Weiterhin Uneinigkeit über das Winterdienstgesetz

Anfragen bei Winterdiensten nehmen zu
Beim neuen Winterdienstgesetz sind Berliner SPD und CDU weiterhin uneinig, was vor allem Grundbesitzer verunsichert. Auf gebaeudereinigung.net gehen vermehrt Anfragen nach Angeboten für Winterdienste ein, da viele Grundbesitzer bei einem Bestehen bleiben des Gesetzes einen Winterdienst beauftragen möchten, um die strengen Bestimmungen des Gesetzes einhalten zu können.

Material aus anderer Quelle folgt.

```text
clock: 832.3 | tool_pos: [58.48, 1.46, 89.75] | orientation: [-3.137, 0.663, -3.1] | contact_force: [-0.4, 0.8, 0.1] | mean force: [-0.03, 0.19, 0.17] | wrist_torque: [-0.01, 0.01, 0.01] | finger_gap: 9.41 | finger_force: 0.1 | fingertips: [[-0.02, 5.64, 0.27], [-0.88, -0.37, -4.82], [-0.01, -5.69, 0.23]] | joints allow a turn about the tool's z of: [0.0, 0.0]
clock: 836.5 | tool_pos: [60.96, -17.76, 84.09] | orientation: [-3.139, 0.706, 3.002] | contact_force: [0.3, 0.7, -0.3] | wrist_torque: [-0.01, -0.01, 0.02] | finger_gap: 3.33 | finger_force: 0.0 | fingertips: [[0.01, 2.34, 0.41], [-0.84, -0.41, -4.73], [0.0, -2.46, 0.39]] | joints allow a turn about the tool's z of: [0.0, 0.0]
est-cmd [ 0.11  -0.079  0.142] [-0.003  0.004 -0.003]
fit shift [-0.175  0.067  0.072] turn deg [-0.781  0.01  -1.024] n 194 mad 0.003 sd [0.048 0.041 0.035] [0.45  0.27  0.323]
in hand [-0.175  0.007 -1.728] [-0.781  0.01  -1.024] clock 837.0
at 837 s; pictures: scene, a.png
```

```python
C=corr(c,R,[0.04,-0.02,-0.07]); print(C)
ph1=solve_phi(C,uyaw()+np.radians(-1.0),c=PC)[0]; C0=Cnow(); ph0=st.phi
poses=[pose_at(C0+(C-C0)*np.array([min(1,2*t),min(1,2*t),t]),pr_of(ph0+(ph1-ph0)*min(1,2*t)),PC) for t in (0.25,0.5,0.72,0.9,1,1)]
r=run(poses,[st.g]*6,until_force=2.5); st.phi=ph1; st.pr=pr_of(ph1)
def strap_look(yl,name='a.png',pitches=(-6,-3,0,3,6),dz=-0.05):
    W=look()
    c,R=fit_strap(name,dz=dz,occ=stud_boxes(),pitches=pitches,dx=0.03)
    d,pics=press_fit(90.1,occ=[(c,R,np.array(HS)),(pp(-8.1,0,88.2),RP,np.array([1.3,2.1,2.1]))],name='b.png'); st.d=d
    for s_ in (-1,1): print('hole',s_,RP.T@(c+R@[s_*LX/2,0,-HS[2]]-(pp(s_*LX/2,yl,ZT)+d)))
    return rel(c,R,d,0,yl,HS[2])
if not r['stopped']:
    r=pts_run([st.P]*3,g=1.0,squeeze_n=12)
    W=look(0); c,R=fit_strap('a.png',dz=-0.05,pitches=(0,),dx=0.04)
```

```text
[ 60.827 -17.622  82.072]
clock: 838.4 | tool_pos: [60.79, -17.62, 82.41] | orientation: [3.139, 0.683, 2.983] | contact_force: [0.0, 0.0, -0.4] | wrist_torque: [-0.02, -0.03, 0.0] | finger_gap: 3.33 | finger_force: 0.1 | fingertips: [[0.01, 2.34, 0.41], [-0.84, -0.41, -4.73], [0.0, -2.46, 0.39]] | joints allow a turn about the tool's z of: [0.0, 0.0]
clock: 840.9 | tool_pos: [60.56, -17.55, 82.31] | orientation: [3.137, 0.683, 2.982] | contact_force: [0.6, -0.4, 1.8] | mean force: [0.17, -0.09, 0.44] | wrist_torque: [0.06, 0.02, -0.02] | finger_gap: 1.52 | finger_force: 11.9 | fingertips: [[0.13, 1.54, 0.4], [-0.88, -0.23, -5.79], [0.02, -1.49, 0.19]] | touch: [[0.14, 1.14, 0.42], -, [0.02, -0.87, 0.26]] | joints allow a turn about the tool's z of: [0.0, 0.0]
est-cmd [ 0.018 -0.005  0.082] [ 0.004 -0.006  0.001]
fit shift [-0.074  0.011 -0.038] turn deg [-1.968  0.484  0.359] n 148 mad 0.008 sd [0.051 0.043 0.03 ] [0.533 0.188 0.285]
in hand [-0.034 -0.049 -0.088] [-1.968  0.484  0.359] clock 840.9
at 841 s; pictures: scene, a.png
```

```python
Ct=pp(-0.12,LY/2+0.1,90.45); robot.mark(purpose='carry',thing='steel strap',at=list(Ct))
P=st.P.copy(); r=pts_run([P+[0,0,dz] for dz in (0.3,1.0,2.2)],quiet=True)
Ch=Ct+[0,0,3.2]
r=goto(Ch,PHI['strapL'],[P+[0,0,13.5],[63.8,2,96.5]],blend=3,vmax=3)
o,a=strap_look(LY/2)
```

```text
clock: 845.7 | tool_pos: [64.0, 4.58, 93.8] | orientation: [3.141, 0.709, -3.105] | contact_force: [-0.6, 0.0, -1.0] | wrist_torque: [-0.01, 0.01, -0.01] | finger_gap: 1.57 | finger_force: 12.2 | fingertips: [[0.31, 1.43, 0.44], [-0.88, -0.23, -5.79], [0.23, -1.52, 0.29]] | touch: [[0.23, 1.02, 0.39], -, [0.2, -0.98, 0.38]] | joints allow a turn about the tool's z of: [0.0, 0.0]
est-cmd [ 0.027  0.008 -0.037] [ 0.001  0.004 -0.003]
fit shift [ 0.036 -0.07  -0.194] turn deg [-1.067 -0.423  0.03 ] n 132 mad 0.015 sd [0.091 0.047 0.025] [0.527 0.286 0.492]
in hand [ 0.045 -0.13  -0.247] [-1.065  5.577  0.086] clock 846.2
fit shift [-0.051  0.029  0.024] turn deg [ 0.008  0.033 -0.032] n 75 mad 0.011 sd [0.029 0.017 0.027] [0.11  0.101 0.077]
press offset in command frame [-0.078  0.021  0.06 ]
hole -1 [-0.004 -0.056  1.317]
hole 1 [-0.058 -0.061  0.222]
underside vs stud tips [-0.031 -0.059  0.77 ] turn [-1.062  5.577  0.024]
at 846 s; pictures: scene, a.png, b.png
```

Mit dem Straßenreinigungsgesetz vom 27. November 2010 wollten SPD und Linke ein Schneechaos wie im Winter 2009/10 verhindern. Durch das neue Gesetz müssen Grundeigentümer ab diesem Winter Gehwege anstatt von einem Meter nun 1,50 Meter breit räumen. Außerdem stehen Sie in der Verantwortung, Eisbildung zu verhindern und gegebenenfalls Eisschichten per Hand zu entfernen. "Privatpersonen können dies kaum leisten, da Eisglätte durch Eisregen oder überfrierende Nässe häufig nur entgegengewirkt werden kann, wenn man mehrmals täglich aktiv wird", so Sven Krüger, Geschäftsführer der Krüger & Krüger Facility Services. Außerdem wüssten Hausbesitzer häufig noch immer nicht ausreichend über die neuen Bestimmungen oder auf welche Bereiche sich ihre Verkehrssicherheitspflicht ausstreckt bescheid. Seit einigen Tagen verzeichne das Unternehmen vermehrt Anfragen von verunsicherten Bürgern.


Verunsicherte Hausbesitzer suchen Unterstützung beim Winterdienst
In der fünften Runde der Koalitionsverhandlungen konnten CDU und SPD noch immer keine Einigung bezüglich des neuen Winterdienstgesetzes für Berlin finden. Die CDU hält die Bestimmungen des Gesetzes für überzogen und fordert eine Überprüfung des Gesetzes, um dieses gegebenenfalls noch einmal zu lockern. Die SPD hingegen möchte den Winter zuerst abwarten, bevor sie über das Gesetz erneut entscheidet. "Jetzt Schlüsse aus einem Gesetz zu ziehen, das gerade erst in Kraft getreten ist, ist absurd", so der stellvertretende Landesvorsitzende der SPD, Marc Schulte.

Die Spezialisten von gebaeudereinigung.net gehen davon aus, dass selbst wenn zugunsten einer Überprüfung des Gesetzes entschieden wird, die neuen Bestimmungen zum Winterdienst so schnell nicht verändert werden. Grundstücksbesitzer sind weiterhin in der Pflicht, auf einer 1,5 Meter breiten Fläche Eis und Schnee zu räumen. Doch damit ist es noch nicht getan. "Immer wieder denken unsere Kunden, dass sie nur für den Bereich unmittelbar vor ihrem Grundbesitz verantwortlich sind," erklärt Krüger, "dabei stehen sie häufig auch in der Verkehrssicherungspflicht auf angrenzenden Straßen, zum Beispiel dann, wenn vor dem eigenen Haus kein Gehweg vorhanden ist." Diese Unwissenheit könne laut des neuen Winterdienstgesetzes mit einem Bußgeld von bis zu 25.000 Euro geahndet werden.